Vietnam’s PMI activity continues to reflect growth. The IHS Markit Vietnam Manufacturing PMI® was posted as 51.8 in October slightly lower that the 52.2 reported September. The report authors indicated in the latest report that there were solid increases in new orders and production while control over COVID-19 remains under control. Manufacturing employment was noted as returning to growth after an eight-month period of job cuts. Business confidence reportedly has now improved in two successive months.
A concerning area remained that of Mexico, as the country has had a rather difficult time in dealing with the ongoing virus-related disruptions. The IHS Markit Mexico Manufacturing PMI® reportedly improved to a value of 43.6 in October, a 0.5 percentage point increase than that of September. This index’s value was reported as 40.4 in July. Restrictions continue across the country and the latest report pointed to a sharp deterioration in business conditions, worse than seen before the virus outbreak. The report indicates that Mexican manufacturers have turned pessimistic toward growth prospects with the PMI value not reported at over the 50-mark for over a year.

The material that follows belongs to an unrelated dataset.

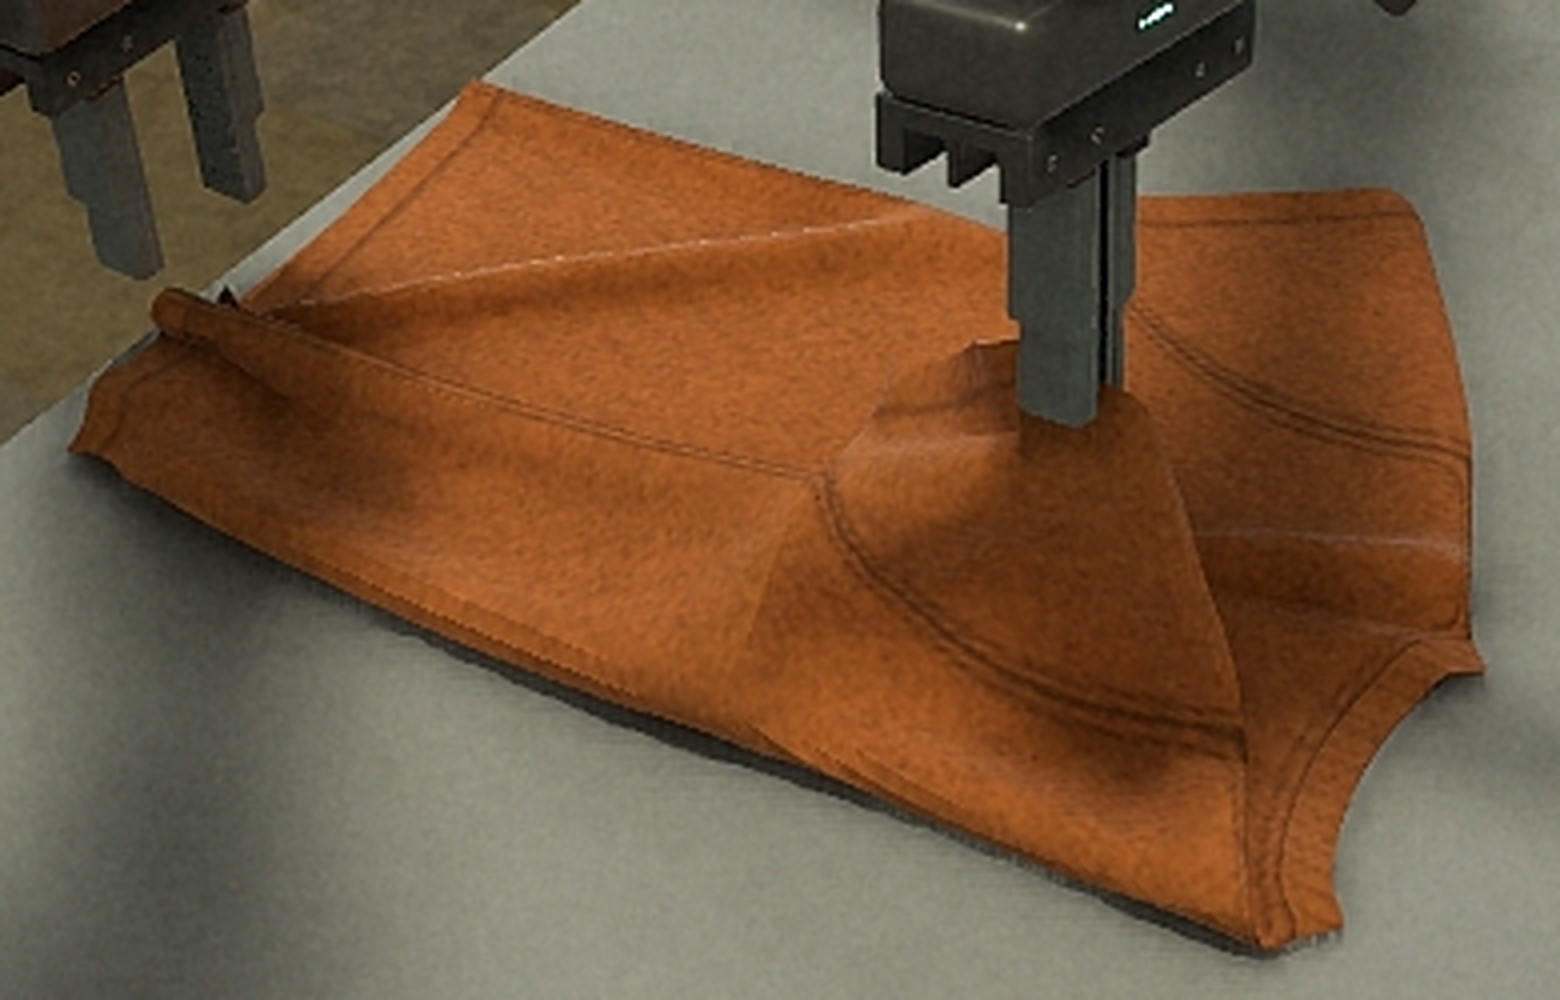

Of this grouping of Emerging nations (China, India, Indonesia, Mexico, Vietnam) the average PMI values for October were 51.1, higher than the 48.5 average of the Developed nations group. This is a reflection that with the exception of now India and China, emerging nations are still being impacted in some way by the ongoing COVID-19 disruption. In proper context, the average of this category was 39.6 in Q2.
As noted in our ongoing highlights of reported global supply chain activity, their will likely be viewpoints or estimates as to whether since the low point of April of this year, whether a sustained “V” recovery tract will maintain itself thru the end of this year. As noted in our opening comments, the test will be what occurs in Q4 and especially whether infection rates related to the pandemic can be better controlled.
In our commentary reflecting on Q3 PMI data, we opined that momentum seemed to be driven from renewed demand for consumer-focused goods within specific regions. The October data points to added momentum now being reflected in intermediate and some investment goods, with consumer goods activity waning.
For multi-industry supply chain management, procurement and logistics teams the two takeaways remain consistent:
The first is that collective efforts in responding to this unprecedented disruption are showing results. Give yourselves a continued tip-of-the-hat for your efforts and dedication. However, infection rates are again rising and Q4 will present a significant amount of logistical and order fulfillment challenges. Inventory management is key.
The second remains caution and staying strong to the inevitable trials that remain. Until various vaccine development efforts are deemed successful and global populations are administered the vaccine, uncertainty has to be the approach.
In that context, the single, most significant new product global effort will be how vaccine production and distribution organization’s successfully accomplish vaccine delivery in the months to come. That will be remain the ultimate and sole determinant of sustained global supply chain activity response.